Polisi Banjar Pagan Tengah bersama aparatur desa setempat melakukan mediasi kasus pencurian 'sesari' sarana upacara yang terletak di penjor. (Foto: dok Polsek Dentim)

Denpasar, LenteraEsai.id – Bertempat di Kantor Desa Sumerta Kauh, Denpasar Timur, Polisi Banjar Pagan Tengah Bripka I Wayan Artawa, Jumat (6/10/2023) malam melakukan mediasi kasus pencurian ‘sesari’ atau uang sarana upacara yang terletak di penjor sekitaran Banjar Pagan Kelod dan Banjar Pagan Tengah, Desa Sumerta Kauh, Denpasar Timur.

Kegiatan mediasi ini dihadiri beberapa pihak, di antaranya Kadus Banjar Pagan Tengah, Prajuru Adat Pagan Tengah, Bhabinkamtibmas Desa Sumerta Kauh, Babinsa Desa Sumerta Kauh, orang tua pelaku pencurian, dan Pecalang Banjar Pagan Tengah.

Bacaan Lainnya

Bripka Wayan Artawa mengungkapkan, dua pelaku pencurian berinisial ARDM (14) dan GWS (13) yang beralamat di Denpasar, telah mengambil sesari dari penjor pada hari Kamis (5/10/2023) sekitar pukul 10.30. Sesari tersebut kemudian ditempatkan di bawah trotoar pejati penjor.
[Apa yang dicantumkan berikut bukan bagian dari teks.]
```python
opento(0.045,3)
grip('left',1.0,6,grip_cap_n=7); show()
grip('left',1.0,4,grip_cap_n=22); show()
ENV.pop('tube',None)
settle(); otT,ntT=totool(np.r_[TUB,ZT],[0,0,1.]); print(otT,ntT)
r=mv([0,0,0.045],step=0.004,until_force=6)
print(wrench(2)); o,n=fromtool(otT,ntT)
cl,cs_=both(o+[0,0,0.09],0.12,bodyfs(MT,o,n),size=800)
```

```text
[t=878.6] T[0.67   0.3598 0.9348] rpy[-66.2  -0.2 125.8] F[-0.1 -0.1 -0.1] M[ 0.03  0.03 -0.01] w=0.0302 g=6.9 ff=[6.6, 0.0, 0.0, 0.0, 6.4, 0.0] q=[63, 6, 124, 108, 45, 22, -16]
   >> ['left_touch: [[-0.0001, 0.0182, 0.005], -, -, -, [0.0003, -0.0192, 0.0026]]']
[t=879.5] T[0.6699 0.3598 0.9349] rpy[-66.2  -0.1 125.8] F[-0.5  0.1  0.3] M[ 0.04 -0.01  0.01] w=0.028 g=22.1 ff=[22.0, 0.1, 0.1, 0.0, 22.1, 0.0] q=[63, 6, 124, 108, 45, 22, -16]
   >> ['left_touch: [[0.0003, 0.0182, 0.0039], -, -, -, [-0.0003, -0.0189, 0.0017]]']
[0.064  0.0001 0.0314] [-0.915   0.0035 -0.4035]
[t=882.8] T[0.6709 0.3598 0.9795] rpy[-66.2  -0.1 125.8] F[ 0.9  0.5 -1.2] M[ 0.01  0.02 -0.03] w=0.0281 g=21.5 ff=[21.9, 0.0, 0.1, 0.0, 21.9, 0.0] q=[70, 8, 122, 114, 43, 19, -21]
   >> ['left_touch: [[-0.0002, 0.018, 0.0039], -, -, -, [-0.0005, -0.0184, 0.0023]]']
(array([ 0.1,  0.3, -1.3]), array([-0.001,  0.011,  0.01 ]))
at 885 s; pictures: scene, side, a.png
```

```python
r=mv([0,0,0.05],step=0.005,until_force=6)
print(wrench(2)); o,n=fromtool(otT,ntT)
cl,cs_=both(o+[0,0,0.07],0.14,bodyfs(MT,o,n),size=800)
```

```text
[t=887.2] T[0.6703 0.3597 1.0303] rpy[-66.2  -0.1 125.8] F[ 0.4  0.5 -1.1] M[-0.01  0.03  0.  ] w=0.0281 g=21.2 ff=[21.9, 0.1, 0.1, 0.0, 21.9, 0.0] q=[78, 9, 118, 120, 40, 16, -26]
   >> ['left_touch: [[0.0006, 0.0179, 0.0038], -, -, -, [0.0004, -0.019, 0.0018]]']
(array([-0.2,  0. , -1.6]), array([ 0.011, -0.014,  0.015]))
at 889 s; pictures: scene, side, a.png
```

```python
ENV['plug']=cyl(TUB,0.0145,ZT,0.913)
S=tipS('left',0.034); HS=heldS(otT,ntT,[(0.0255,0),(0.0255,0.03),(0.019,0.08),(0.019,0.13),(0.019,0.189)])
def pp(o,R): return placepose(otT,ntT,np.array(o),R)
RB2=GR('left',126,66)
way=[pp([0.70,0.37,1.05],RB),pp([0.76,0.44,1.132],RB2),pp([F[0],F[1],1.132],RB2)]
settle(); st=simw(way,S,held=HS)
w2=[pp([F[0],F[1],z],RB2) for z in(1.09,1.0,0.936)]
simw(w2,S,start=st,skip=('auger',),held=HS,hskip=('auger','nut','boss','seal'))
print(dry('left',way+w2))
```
Namun, perbuatan mereka diketahui warga, hingga kemudian meringkusnya. Sehubungan salah seorang pelaku dikenal oleh warga, akhirnya dilakukanlah mediasi untuk menyelesaikan masalah ini secara kekeluargaan. Total nilai sesari yang dicuri mencapai Rp9.000, ucapnya.

Dalam perannya yang sangat proaktif, Polisi Banjar Pagan Tengah berhasil membawa kedua belah pihak untuk mencapai kesepakatan damai. Kedua orang tua pelaku meminta maaf atas tindakan anak-anak mereka, yang kemudian berjanji tidak akan mengulangi perbuatan serupa.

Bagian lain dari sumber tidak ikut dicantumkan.